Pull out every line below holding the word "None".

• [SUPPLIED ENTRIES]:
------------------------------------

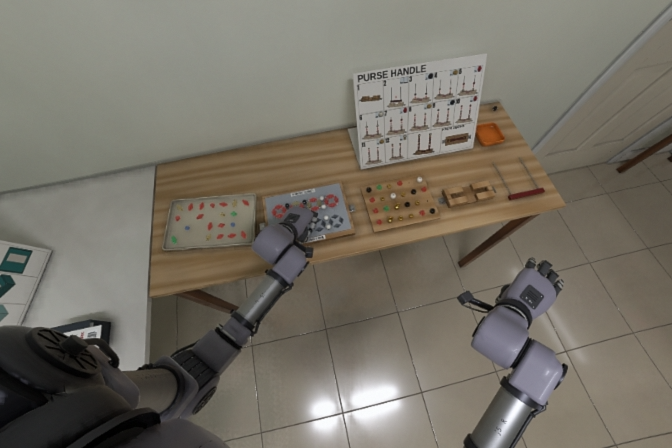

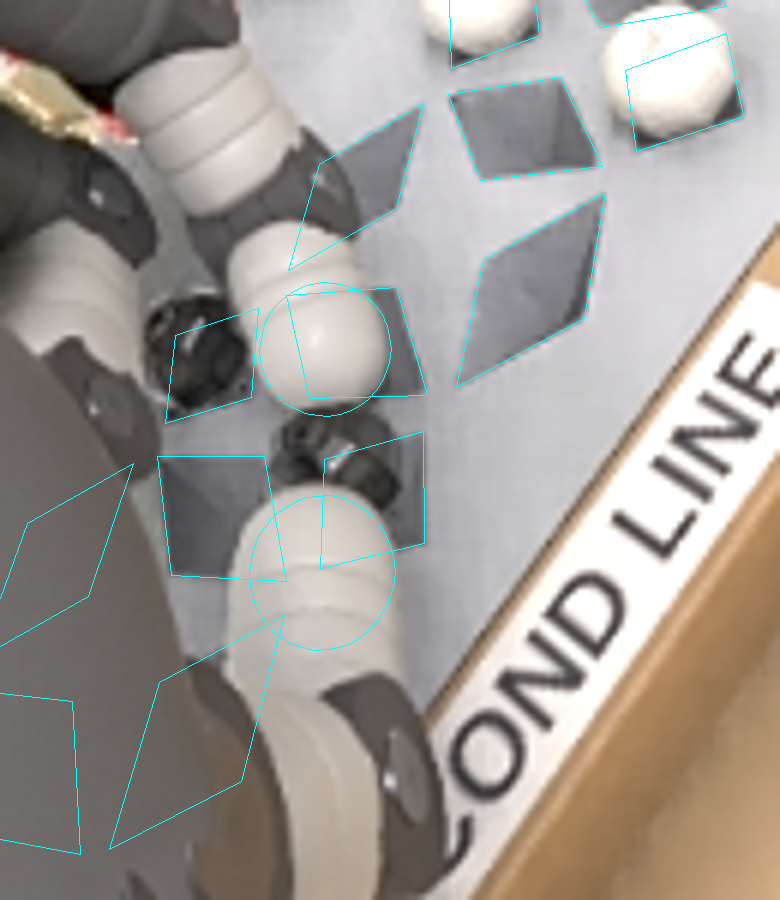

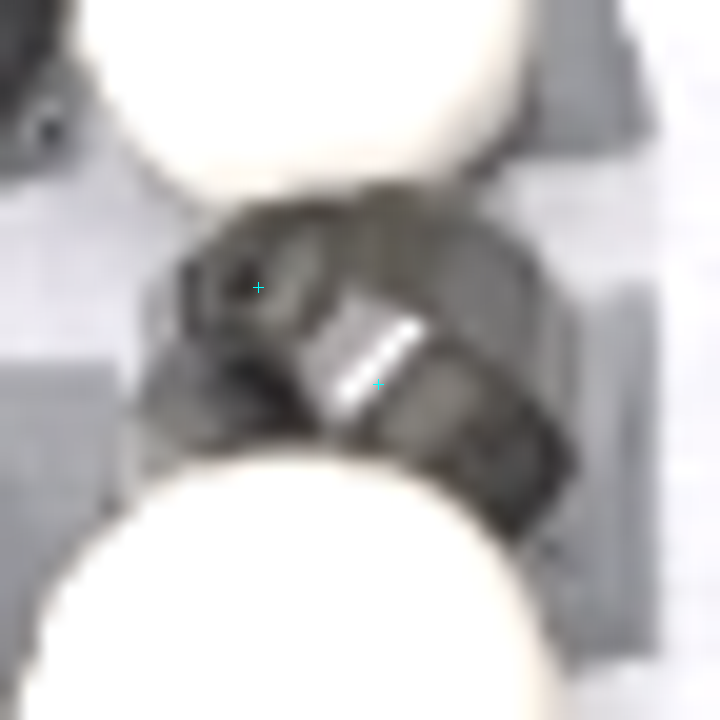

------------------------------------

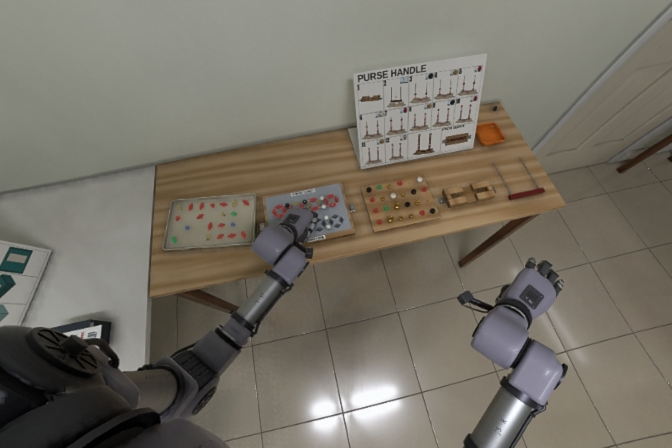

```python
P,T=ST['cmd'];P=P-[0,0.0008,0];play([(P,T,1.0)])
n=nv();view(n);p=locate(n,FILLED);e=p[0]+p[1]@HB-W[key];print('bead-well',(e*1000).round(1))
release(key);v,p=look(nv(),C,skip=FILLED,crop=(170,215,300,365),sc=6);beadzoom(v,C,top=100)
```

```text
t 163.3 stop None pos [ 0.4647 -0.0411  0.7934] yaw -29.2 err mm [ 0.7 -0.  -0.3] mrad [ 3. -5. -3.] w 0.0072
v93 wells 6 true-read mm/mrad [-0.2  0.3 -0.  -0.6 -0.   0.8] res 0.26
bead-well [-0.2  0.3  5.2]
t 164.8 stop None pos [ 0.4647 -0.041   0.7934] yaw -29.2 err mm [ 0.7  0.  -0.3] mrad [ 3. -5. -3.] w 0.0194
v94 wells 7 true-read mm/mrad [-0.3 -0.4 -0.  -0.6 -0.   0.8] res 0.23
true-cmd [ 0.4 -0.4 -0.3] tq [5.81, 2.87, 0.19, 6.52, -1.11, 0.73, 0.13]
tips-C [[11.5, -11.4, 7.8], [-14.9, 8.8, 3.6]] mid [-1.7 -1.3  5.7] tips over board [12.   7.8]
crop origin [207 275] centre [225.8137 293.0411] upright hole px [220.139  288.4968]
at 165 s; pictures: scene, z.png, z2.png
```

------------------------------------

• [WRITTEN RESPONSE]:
t 163.3 stop None pos [ 0.4647 -0.0411  0.7934] yaw -29.2 err mm [ 0.7 -0.  -0.3] mrad [ 3. -5. -3.] w 0.0072
t 164.8 stop None pos [ 0.4647 -0.041   0.7934] yaw -29.2 err mm [ 0.7  0.  -0.3] mrad [ 3. -5. -3.] w 0.0194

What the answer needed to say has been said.